Al poner la bola y la medialuna en el volumen cúbico de una jaula, Giacometti puede jugar con sus dos registros espaciales. Produce así una ambivalencia: confina el objeto en el campo escénico restringido a la jaula, imprimiendo al mismo tiempo un movimiento real; lo inscribe en el espacio del mundo, separándolo de las cosas que lo circundan. La jaula le permite afirmar la particularidad de esta situación y transformar el conjunto en una especie de esfera de cristal impenetrable, fluctuante en el interior del mundo real. Parte del espacio real y al mismo tiempo se separa de él, la bola suspendida y la medialuna abren una fisura en la superficie continua de la realidad. Esta escultura captura una experiencia que hacemos, a veces, estando despiertos, experiencia de discontinuidad que se insinúa entre las diferentes partes del mundo
 File:Karin-schaefer-puppet-museum-modern-art-salzburg.jpg

Esta obra tiene una poderosa capacidad de evocación erótica que se encierra en esa jaula de hierro, en la que el aliciente táctil y pendular es un elemento central, aunque inconsciente. Recluida en un armazón transparente, que acentúa la impresión de aislamiento, la puesta en marcha del objeto produce una violenta emoción que se asocia inmediatamente con la irritante sensación de un deseo incumplido, representando todas las frustraciones des dispositivo amoroso, aunque los elementos masculino y femenino son intercambiables. La descripción de Dalí era muy elocuente: “Una bola de madera horadada por un hueco femenino y suspendida por una fina cuerda de violín pende sobre una media luna cuya arista roza ligeramente la cavidad. El espectador se encuentra instintivamente empujado a hacer deslizar la bola sobre la arista; deslizamiento que, sin embargo, la largura de la cuerda no permite efectuar más que a medias”.
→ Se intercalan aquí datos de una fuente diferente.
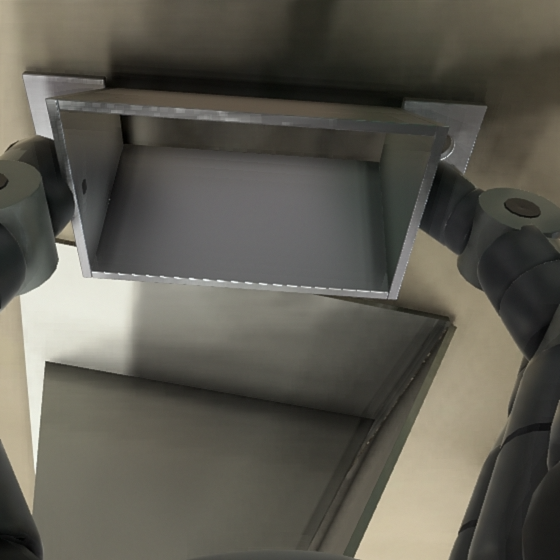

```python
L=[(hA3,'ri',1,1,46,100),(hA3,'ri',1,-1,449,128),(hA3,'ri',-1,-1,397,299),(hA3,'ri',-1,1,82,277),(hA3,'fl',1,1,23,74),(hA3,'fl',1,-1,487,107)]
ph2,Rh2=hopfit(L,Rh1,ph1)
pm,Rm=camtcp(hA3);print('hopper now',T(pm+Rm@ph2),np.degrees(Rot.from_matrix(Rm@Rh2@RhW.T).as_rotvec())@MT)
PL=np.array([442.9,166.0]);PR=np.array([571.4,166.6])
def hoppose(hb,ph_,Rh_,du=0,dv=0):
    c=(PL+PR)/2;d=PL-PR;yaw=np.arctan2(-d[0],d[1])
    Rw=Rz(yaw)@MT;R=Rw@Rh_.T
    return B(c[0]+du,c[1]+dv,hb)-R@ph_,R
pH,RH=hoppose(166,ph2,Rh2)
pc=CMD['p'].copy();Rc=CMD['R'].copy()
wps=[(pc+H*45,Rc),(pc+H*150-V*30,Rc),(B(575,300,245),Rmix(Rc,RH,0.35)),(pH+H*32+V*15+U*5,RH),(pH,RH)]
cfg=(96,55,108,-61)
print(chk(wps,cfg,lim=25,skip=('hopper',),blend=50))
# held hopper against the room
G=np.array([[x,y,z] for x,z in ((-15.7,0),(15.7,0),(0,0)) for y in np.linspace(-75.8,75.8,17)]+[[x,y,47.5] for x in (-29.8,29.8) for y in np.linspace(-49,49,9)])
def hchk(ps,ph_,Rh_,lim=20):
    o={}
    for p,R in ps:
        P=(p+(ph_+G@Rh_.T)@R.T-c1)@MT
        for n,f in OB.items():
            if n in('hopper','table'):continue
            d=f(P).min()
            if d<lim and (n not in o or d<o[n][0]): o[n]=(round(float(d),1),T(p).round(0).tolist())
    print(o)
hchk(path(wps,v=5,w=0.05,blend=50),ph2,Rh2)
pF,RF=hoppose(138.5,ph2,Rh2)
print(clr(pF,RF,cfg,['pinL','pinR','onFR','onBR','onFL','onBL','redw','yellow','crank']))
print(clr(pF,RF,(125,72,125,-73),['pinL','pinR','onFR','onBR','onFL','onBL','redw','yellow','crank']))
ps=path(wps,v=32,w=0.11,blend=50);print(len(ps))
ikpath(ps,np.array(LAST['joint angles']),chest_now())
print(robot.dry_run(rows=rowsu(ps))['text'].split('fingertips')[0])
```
Es inevitable asociar Bola suspendida con un recuerdo infantil del propio Giacometti, a propósito de una gran piedra perforada que se hallaba en los alrededores de su pueblo, un “monolito de color dorado”, que le atraía magnéticamente y cuyo agujero, “hostil y amenazante”, se abría en su base a una húmeda gruta en al que apenas si cabía el pequeño Alberto tumbado. Como él mismo contaba de adulto, la idea de esta abertura se le hacía intolerable y atractiva al tiempo, y ocupó su atención y sus juegos durante varios veranos.